Thursday 18 April, 2019

Government announces $14 billion in tax cuts

Dr Nigel Clarke

Dr Nigel Clarke

Jamaicans are set to benefit from a whopping $14 billion in tax cuts that were announced on Thursday by Finance and the Public Service Minister, Dr Nigel Clarke, in his maiden budget presentation in the House of Representatives.

The tax cuts will take effect on April 1.

Some taxes like the $60,000 minimum business tax are to be abolished, while the threshold of $3 million for which businesses become liable to pay General Consumption Tax (GCT) is to be raised to $10 million.

The primary beneficiaries will be some 3,500 small businesses, Clarke said.

Additionally, a flat fee of $5,000 per transaction is to replace stamp duty and transfer tax.

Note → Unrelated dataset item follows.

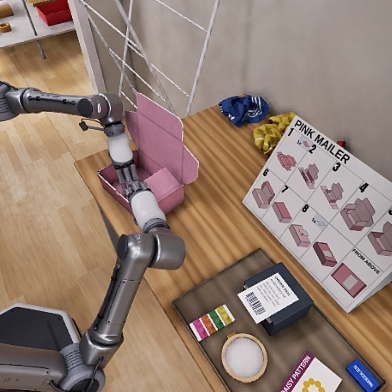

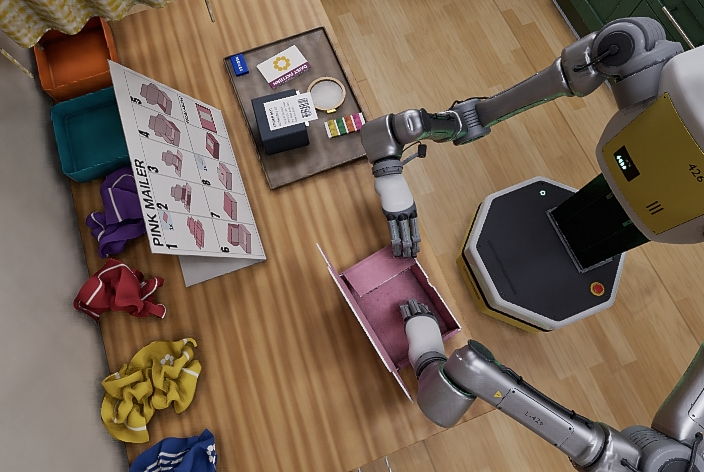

Clarke told the House during a budget presentation that was well received, that the unprecedented step was being taken because of sustained improvement in the macro-economic numbers, and as a way of ensuring ‘growth with equity’, which was the theme of his presentation.

“After almost 20 years of consistent tax increases and no new taxes last year, it is now time to give back. It is the right thing to do,” Clarke stated to sustained applause and desk thumping in the House.

He cautioned that Jamaica was still faced with a problem of high debt and low growth. As such, he said the give-back had to be “calibrated to have a stimulating impact on growth”.

“As a result, our first priority in giving back is to phase out taxes that are most distortionary to economic activity, and that cut across all sectors of the economy,” the minister explained.

“For our economy to grow faster, we must have more economic activity, more persons starting businesses, more persons engaged in transactions. Government taxes that are levied without reference to profitability… disincentivise small businesses, encourage informality, and they impede economic growth,” Clarke added.

Below are the taxes that are to be abolished or reduced, effective April 1:

1.    The $60,000 minimum business tax. Clarke noted that this tax is applied to all businesses “without regard to whether it’s struggling or it’s performing, whether it’s a start-up or it’s mature. Whether it’s making a loss, or it’s making a profit.” He argued that it is an indiscriminate tax that discourages business formation and activity.

2. The asset tax for non-financial businesses, which the finance minister also described as being distortionary. 

3. The threshold at which businesses become liable for paying GCT is to move to $10 million from the current $3 million. Clarke argued that many small businesses find the cost of complying difficult. “We want to reduce the cost of business for small and medium-sized enterprises. We want to support small business,” he said. The minister said Tax Administration Jamaica will now be able to free up staff to concentrate on going after big businesses to ensure they are tax-compliant.

4. Stamp duty and transfer tax which are imposed on a wide variety of transactions is to be replaced by a $5,000 flat fee. Such taxes apply to a wide range of transactions, including the transfer of land, mortgages, loans and securities. “For the economy to grow, Government should not be taxing these transactions,” Clarke argued. And he encouraged individuals to shop around when doing business with financial institutions. “When you hear that interest rates are moving down and yours not moving and some other institution offers you a better rate, phase the financial institution out. The Government will not stand in your way,” he said.

5. Ad valorem stamp duty on property is to be replaced with a $5,000 fee.  

6. Transfer tax on property is to be reduced from five per cent to two per cent.

7. Estate transfer tax: the exemption threshold of $100,000 is to be moved to $10 million.

Clarke said the tax cuts are being implemented against the background of continued buoyancy in tax revenues and a lowering of the primary surplus target from seven per cent to 6.5 per cent of GDP. He said the reduction in the primary surplus target equates to some $10.9 billion, in addition to tax revenues running nearly $4 billion ahead of projections, meaning the tax cuts are accounted for.

And he noted that the estimates of expenditure for the 2019-2020 fiscal year now stands at $835.9 billion.

When Clarke tabled the estimates of expenditure on February 14, the figure was $803.5 billion.

He said the tax cuts were arrived at in a staff-level agreement with the International Monetary Fund (IMF), whose team is in Kingston for the fifth review under the precautionary standby arrangement.

To further justify the tax cuts, Clarke said Jamaicans have been saddled with net new taxes amounting to $130 billion since 2001, during which period the country only recorded growth of 0.5 per cent.

He said Jamaicans were burdened with $90 billion in net new taxes over the past 10 years, during which the country grew by a negligible 0.2 per cent per annum.

Clarke said no tax cuts have been given in 25 years or longer.